New wing opened at JCoSS school

School's new section includes classrooms, an art and IT room, as well as a design and technology area

New wing at JCoSS being opened by Lloyd and Sarah Dorfman

It’s a look you don’t often see on the faces of donors to a new project — envy. But almost without exception, the adults filing past the state-of-the-art classrooms in the newly-opened Dorfman Wing at JCoSS school were wearing that expression.

As Dame Gail Ronson put it: “This is just fantastic”. She and her husband Gerald, the president of JCoSS, were among a core group of donors, governors and trustees invited to celebrate the opening of the new wing, whose principal benefactors are the businessman Lloyd Dorfman and his wife Sarah.

The wing offers new classrooms plus a dedicated art room, an IT (information technology) room, and a DT, or design technology area.

If the adults were in any doubt about the added extra which the new wing brings to the 1200 pupils at JCoSS, the school’s head girl and head boy, Ruth Launer and Samuel Danker, made sure how much it was appreciated.

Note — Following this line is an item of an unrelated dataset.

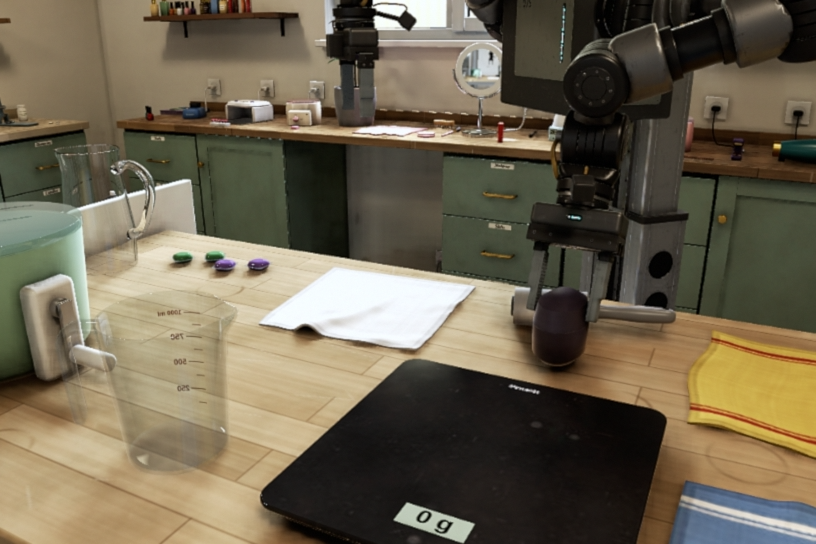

Both students spoke warmly about their time at the school and the opportunities it had opened up in continuing their education. “Not many schools can boast that their students are excited to come to school every day”, said Ruth Launer — but the breadth of facilities on offer at JCoSS, which opened seven years ago, must contribute to that.

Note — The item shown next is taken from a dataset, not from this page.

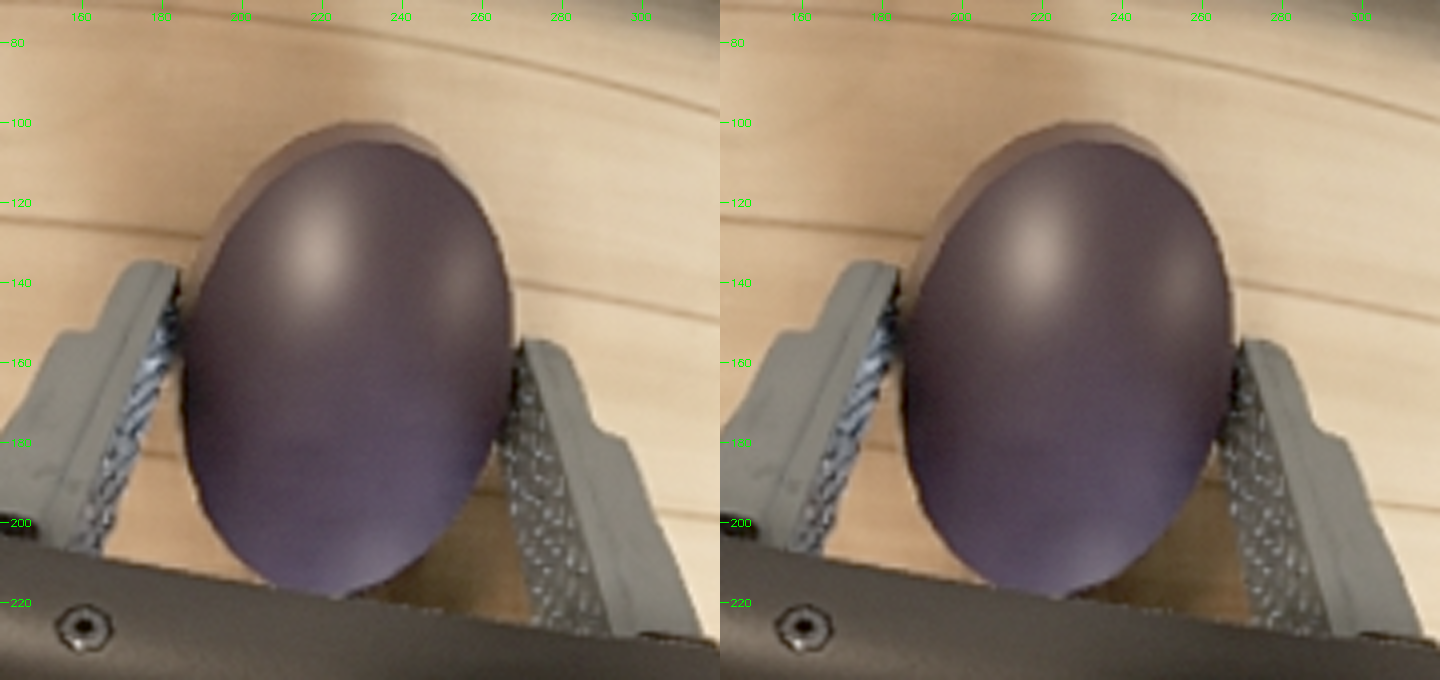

Gerald Ronson spoke of the initial struggles in trying to launch JCoSS. “We were told what it should and shouldn’t become. Now it is the most oversubscribed Jewish secondary school in the country”. It offered “an excellent and inclusive education” with opportunities both for the clever student and for those with special needs, Orthodox or Progressive, observant or non-observant. “We are building the community of the future”, Mr Ronson declared.

From left to right : Alan Goldman, Jonathan Fingerhut, Patrick Moriarty, Lloyd Dorfman CBE, Harvey Soning and Michael Phillips

For Lloyd Dorfman, “a cross-community anything is really good news”. Anglo-Jewry was small enough without divisions, he said, so he was very happy to support JCoSS, and said that he was “pleased and proud” to have been involved in helping to finance the new wing.

Lloyd Dorfman said: “My family and I are delighted to continue our association with the school through the new Dorfman wing. Back in 2006, we were amongst a handful of donors to be early backers of the school. We have continued to support the school, and honoured to have a new wing named after our family. The school has outstanding leadership, an important cross-communal outlook and an impressive group of students. It is a privilege and a pleasure for us to be involved.”